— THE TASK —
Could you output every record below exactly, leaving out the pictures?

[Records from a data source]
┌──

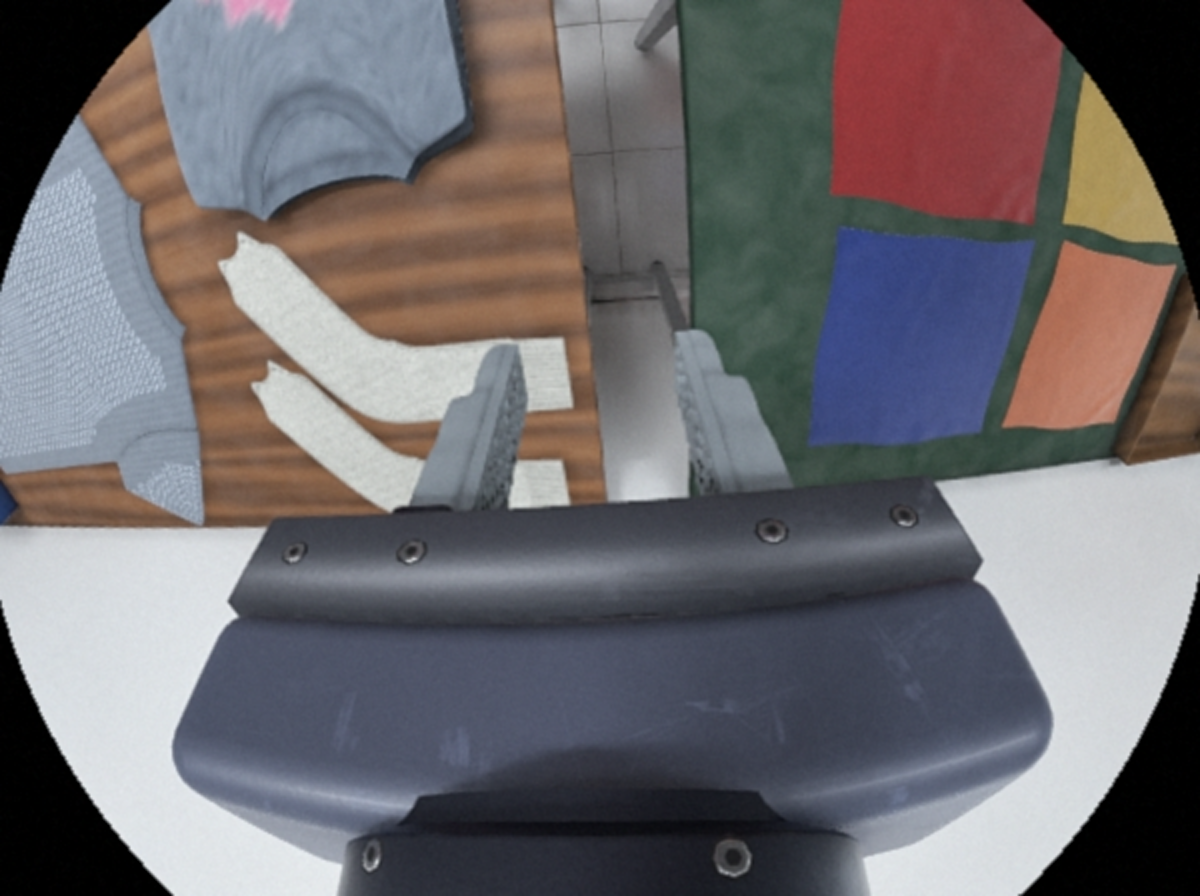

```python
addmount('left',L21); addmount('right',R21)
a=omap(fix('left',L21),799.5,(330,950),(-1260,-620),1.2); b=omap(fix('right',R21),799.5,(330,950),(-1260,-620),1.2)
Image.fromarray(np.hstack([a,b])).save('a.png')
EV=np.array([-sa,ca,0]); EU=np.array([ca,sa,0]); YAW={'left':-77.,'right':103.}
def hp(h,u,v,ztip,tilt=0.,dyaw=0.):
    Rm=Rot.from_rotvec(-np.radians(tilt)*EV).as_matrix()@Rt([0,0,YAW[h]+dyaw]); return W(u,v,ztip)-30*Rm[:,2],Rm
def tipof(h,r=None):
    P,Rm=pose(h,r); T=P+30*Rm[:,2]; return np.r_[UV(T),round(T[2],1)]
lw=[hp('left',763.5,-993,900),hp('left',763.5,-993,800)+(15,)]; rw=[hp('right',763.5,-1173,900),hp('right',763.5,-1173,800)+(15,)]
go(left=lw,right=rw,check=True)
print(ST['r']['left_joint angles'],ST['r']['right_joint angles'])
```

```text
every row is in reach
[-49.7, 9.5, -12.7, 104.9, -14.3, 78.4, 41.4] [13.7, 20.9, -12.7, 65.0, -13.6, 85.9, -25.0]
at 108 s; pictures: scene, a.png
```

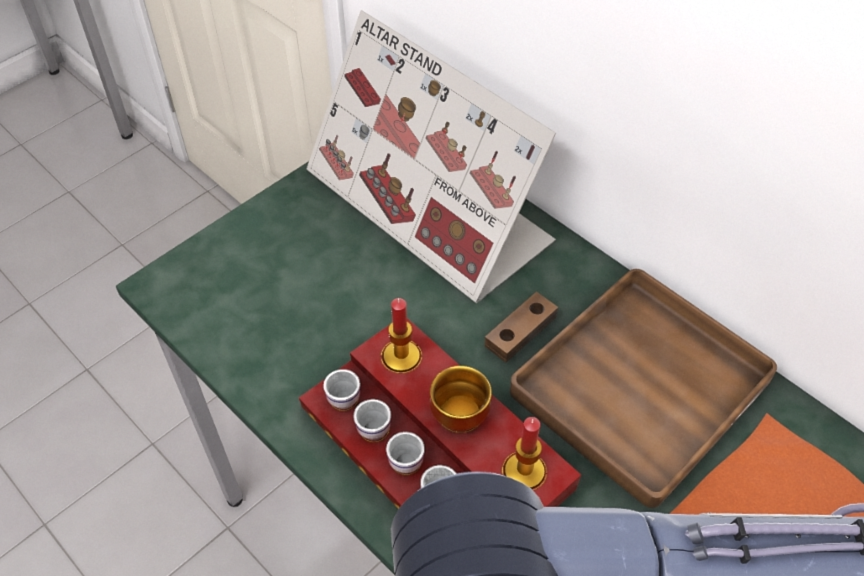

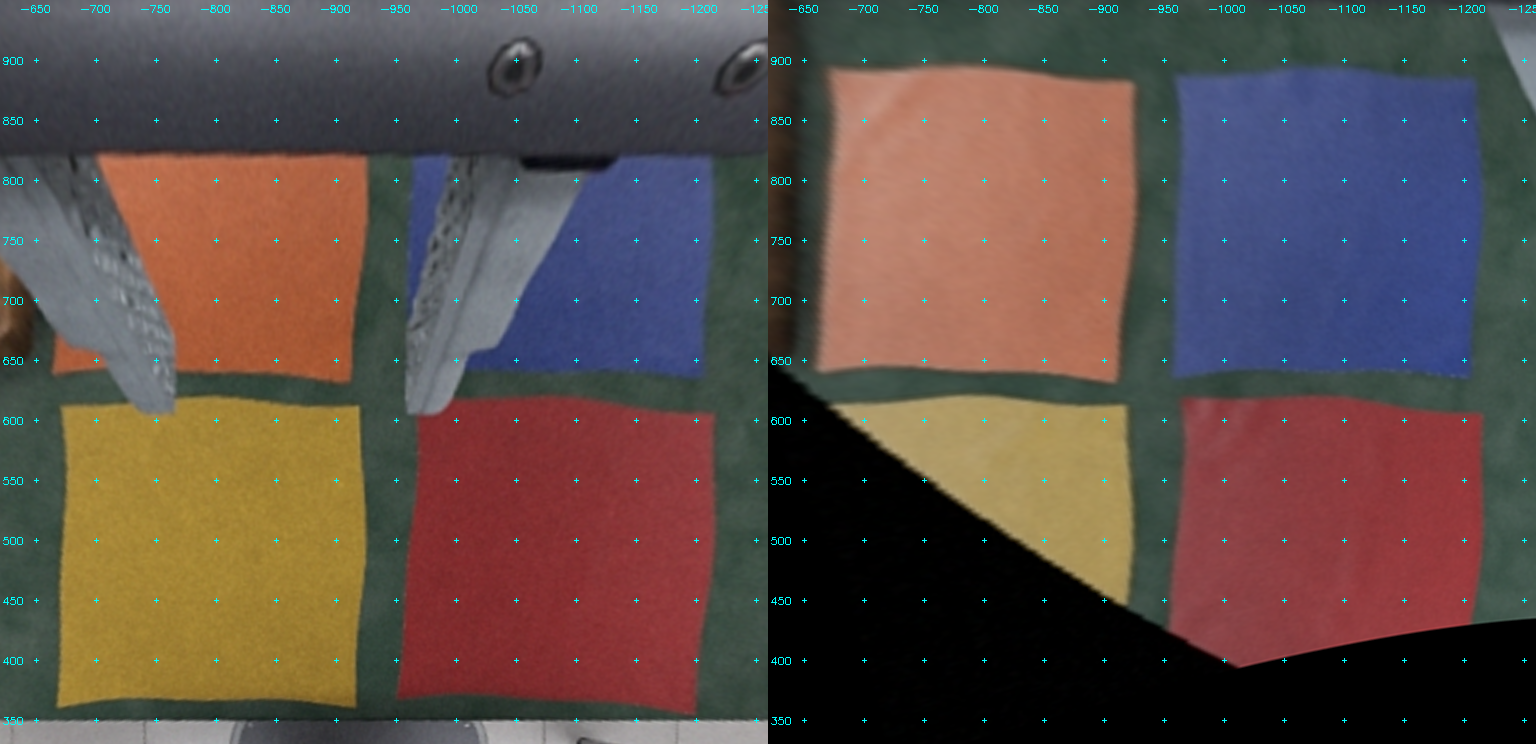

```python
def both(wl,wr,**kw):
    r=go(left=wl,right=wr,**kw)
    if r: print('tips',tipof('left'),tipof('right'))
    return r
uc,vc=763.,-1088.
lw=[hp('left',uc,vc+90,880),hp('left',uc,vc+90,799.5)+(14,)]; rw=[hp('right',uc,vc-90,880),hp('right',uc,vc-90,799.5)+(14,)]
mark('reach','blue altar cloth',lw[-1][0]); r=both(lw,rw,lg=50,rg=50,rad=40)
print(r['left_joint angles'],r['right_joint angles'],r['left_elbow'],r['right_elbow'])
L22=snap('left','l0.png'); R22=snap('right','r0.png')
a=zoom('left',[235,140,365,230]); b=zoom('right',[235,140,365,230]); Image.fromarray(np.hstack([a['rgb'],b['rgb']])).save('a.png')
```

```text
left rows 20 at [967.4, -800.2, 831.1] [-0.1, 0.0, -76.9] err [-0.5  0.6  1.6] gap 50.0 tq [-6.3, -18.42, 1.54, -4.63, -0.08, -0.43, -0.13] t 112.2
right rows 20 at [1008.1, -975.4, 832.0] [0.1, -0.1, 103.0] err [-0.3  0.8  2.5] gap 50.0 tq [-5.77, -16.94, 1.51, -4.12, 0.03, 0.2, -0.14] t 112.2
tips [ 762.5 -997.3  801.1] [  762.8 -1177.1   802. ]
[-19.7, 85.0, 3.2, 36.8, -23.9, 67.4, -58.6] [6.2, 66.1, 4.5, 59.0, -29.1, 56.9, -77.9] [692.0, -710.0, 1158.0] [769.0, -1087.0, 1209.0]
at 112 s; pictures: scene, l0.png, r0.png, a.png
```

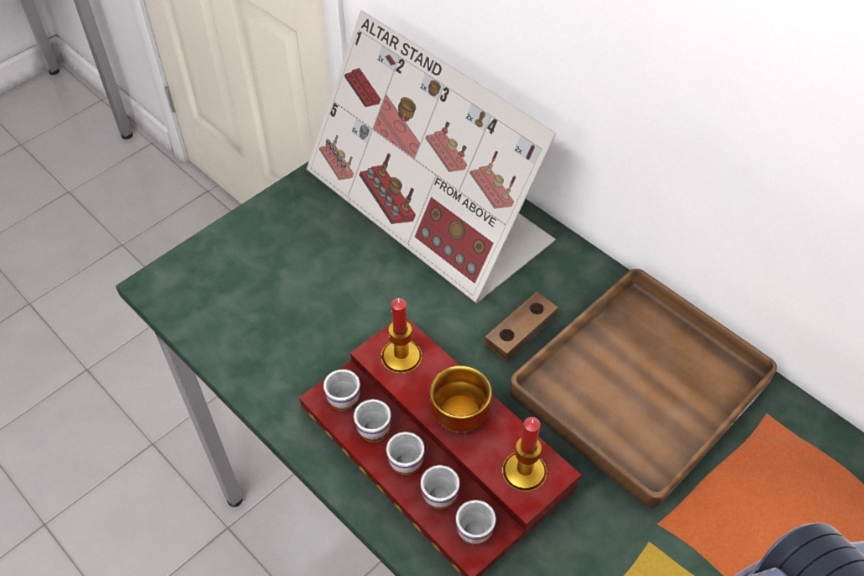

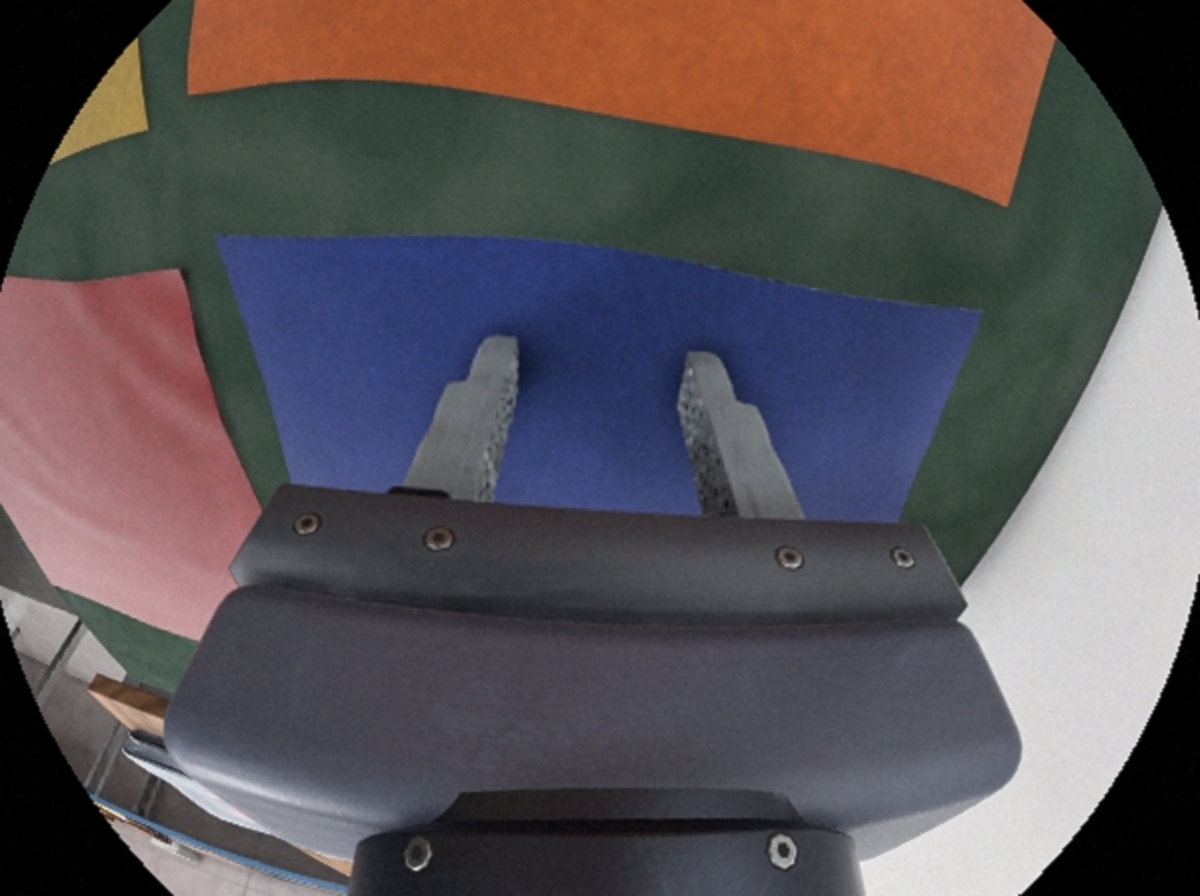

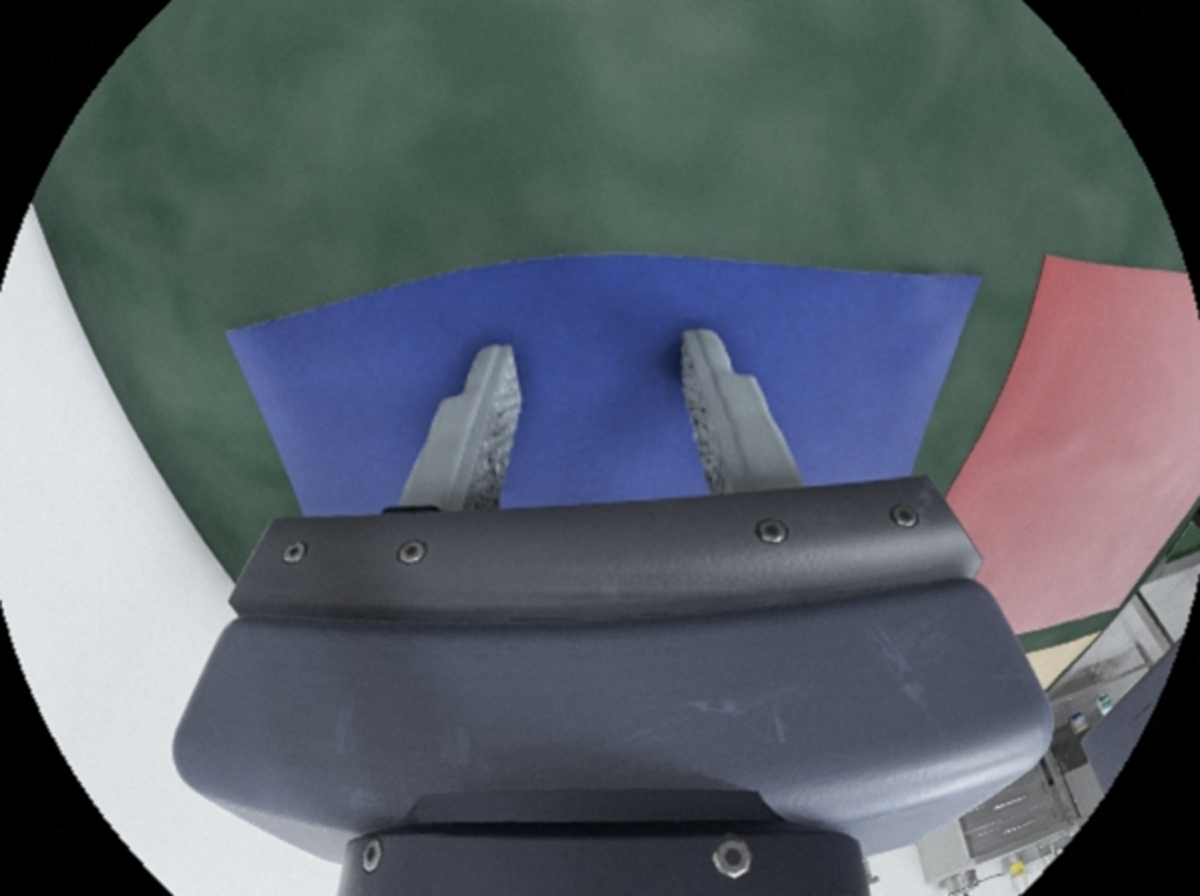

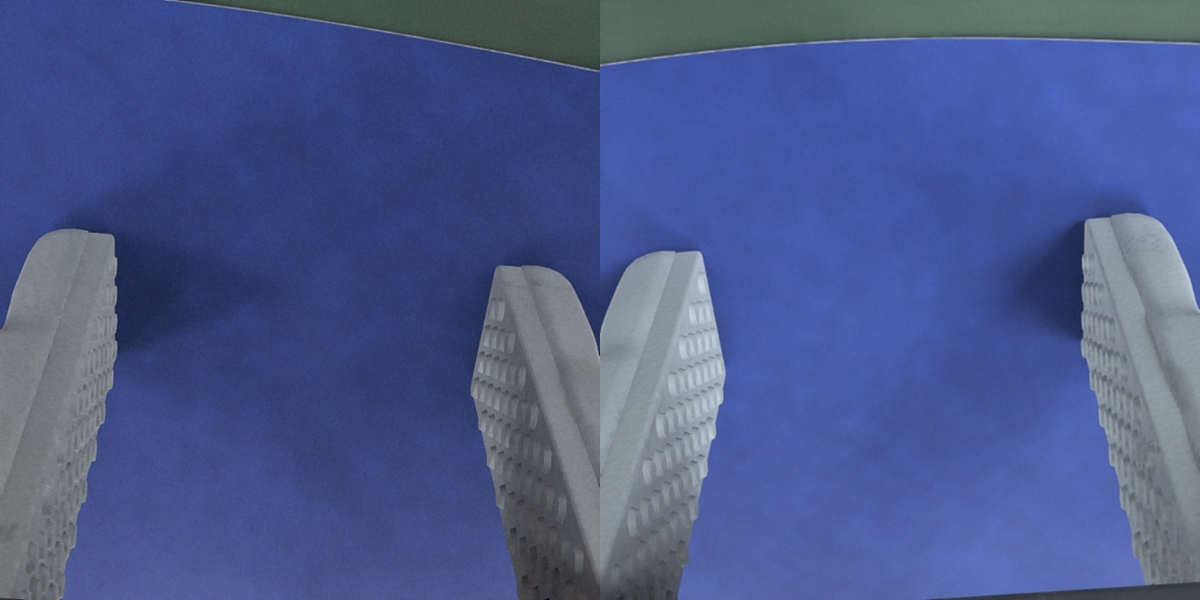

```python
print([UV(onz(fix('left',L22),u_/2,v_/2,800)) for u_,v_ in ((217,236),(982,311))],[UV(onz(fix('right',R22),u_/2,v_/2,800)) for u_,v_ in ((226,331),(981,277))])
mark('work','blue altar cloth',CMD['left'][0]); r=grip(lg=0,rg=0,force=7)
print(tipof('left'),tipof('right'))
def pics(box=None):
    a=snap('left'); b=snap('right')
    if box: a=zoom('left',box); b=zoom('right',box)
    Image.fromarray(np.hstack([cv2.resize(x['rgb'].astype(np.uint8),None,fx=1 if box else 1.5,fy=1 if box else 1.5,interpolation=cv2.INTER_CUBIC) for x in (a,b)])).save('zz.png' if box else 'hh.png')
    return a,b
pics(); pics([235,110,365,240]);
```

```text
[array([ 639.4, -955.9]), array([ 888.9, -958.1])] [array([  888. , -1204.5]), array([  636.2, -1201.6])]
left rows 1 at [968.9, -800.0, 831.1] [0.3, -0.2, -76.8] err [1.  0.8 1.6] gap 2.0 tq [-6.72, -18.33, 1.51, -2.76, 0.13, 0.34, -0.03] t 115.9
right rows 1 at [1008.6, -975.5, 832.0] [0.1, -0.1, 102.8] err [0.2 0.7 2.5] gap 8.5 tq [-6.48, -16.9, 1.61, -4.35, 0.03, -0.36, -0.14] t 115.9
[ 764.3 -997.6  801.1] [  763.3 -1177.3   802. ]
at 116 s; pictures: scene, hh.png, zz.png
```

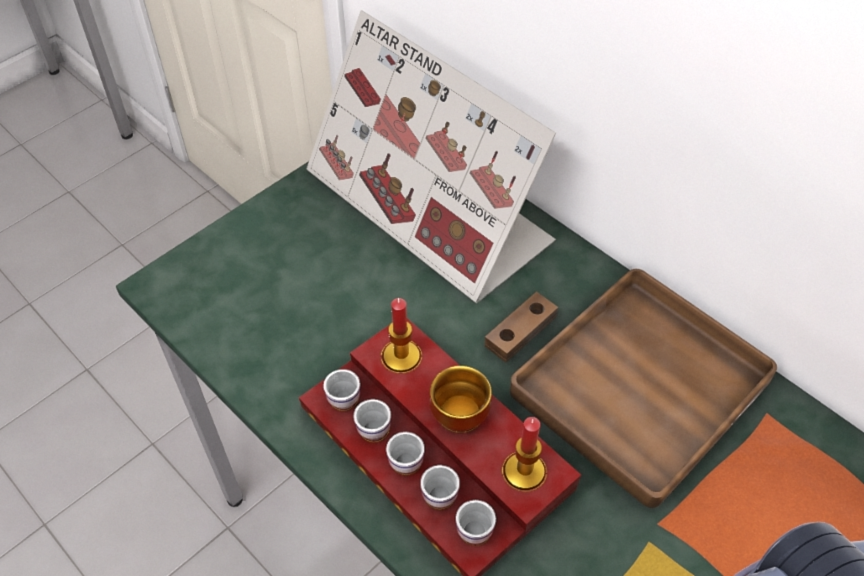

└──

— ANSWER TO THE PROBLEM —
```python
addmount('left',L21); addmount('right',R21)
a=omap(fix('left',L21),799.5,(330,950),(-1260,-620),1.2); b=omap(fix('right',R21),799.5,(330,950),(-1260,-620),1.2)
Image.fromarray(np.hstack([a,b])).save('a.png')
EV=np.array([-sa,ca,0]); EU=np.array([ca,sa,0]); YAW={'left':-77.,'right':103.}
def hp(h,u,v,ztip,tilt=0.,dyaw=0.):
    Rm=Rot.from_rotvec(-np.radians(tilt)*EV).as_matrix()@Rt([0,0,YAW[h]+dyaw]); return W(u,v,ztip)-30*Rm[:,2],Rm
def tipof(h,r=None):
    P,Rm=pose(h,r); T=P+30*Rm[:,2]; return np.r_[UV(T),round(T[2],1)]
lw=[hp('left',763.5,-993,900),hp('left',763.5,-993,800)+(15,)]; rw=[hp('right',763.5,-1173,900),hp('right',763.5,-1173,800)+(15,)]
go(left=lw,right=rw,check=True)
print(ST['r']['left_joint angles'],ST['r']['right_joint angles'])
```

```text
every row is in reach
[-49.7, 9.5, -12.7, 104.9, -14.3, 78.4, 41.4] [13.7, 20.9, -12.7, 65.0, -13.6, 85.9, -25.0]
at 108 s; pictures: scene, a.png
```



```python
def both(wl,wr,**kw):
    r=go(left=wl,right=wr,**kw)
    if r: print('tips',tipof('left'),tipof('right'))
    return r
uc,vc=763.,-1088.
lw=[hp('left',uc,vc+90,880),hp('left',uc,vc+90,799.5)+(14,)]; rw=[hp('right',uc,vc-90,880),hp('right',uc,vc-90,799.5)+(14,)]
mark('reach','blue altar cloth',lw[-1][0]); r=both(lw,rw,lg=50,rg=50,rad=40)
print(r['left_joint angles'],r['right_joint angles'],r['left_elbow'],r['right_elbow'])
L22=snap('left','l0.png'); R22=snap('right','r0.png')
a=zoom('left',[235,140,365,230]); b=zoom('right',[235,140,365,230]); Image.fromarray(np.hstack([a['rgb'],b['rgb']])).save('a.png')
```

```text
left rows 20 at [967.4, -800.2, 831.1] [-0.1, 0.0, -76.9] err [-0.5  0.6  1.6] gap 50.0 tq [-6.3, -18.42, 1.54, -4.63, -0.08, -0.43, -0.13] t 112.2
right rows 20 at [1008.1, -975.4, 832.0] [0.1, -0.1, 103.0] err [-0.3  0.8  2.5] gap 50.0 tq [-5.77, -16.94, 1.51, -4.12, 0.03, 0.2, -0.14] t 112.2
tips [ 762.5 -997.3  801.1] [  762.8 -1177.1   802. ]
[-19.7, 85.0, 3.2, 36.8, -23.9, 67.4, -58.6] [6.2, 66.1, 4.5, 59.0, -29.1, 56.9, -77.9] [692.0, -710.0, 1158.0] [769.0, -1087.0, 1209.0]
at 112 s; pictures: scene, l0.png, r0.png, a.png
```





```python
print([UV(onz(fix('left',L22),u_/2,v_/2,800)) for u_,v_ in ((217,236),(982,311))],[UV(onz(fix('right',R22),u_/2,v_/2,800)) for u_,v_ in ((226,331),(981,277))])
mark('work','blue altar cloth',CMD['left'][0]); r=grip(lg=0,rg=0,force=7)
print(tipof('left'),tipof('right'))
def pics(box=None):
    a=snap('left'); b=snap('right')
    if box: a=zoom('left',box); b=zoom('right',box)
    Image.fromarray(np.hstack([cv2.resize(x['rgb'].astype(np.uint8),None,fx=1 if box else 1.5,fy=1 if box else 1.5,interpolation=cv2.INTER_CUBIC) for x in (a,b)])).save('zz.png' if box else 'hh.png')
    return a,b
pics(); pics([235,110,365,240]);
```

```text
[array([ 639.4, -955.9]), array([ 888.9, -958.1])] [array([  888. , -1204.5]), array([  636.2, -1201.6])]
left rows 1 at [968.9, -800.0, 831.1] [0.3, -0.2, -76.8] err [1.  0.8 1.6] gap 2.0 tq [-6.72, -18.33, 1.51, -2.76, 0.13, 0.34, -0.03] t 115.9
right rows 1 at [1008.6, -975.5, 832.0] [0.1, -0.1, 102.8] err [0.2 0.7 2.5] gap 8.5 tq [-6.48, -16.9, 1.61, -4.35, 0.03, -0.36, -0.14] t 115.9
[ 764.3 -997.6  801.1] [  763.3 -1177.3   802. ]
at 116 s; pictures: scene, hh.png, zz.png
```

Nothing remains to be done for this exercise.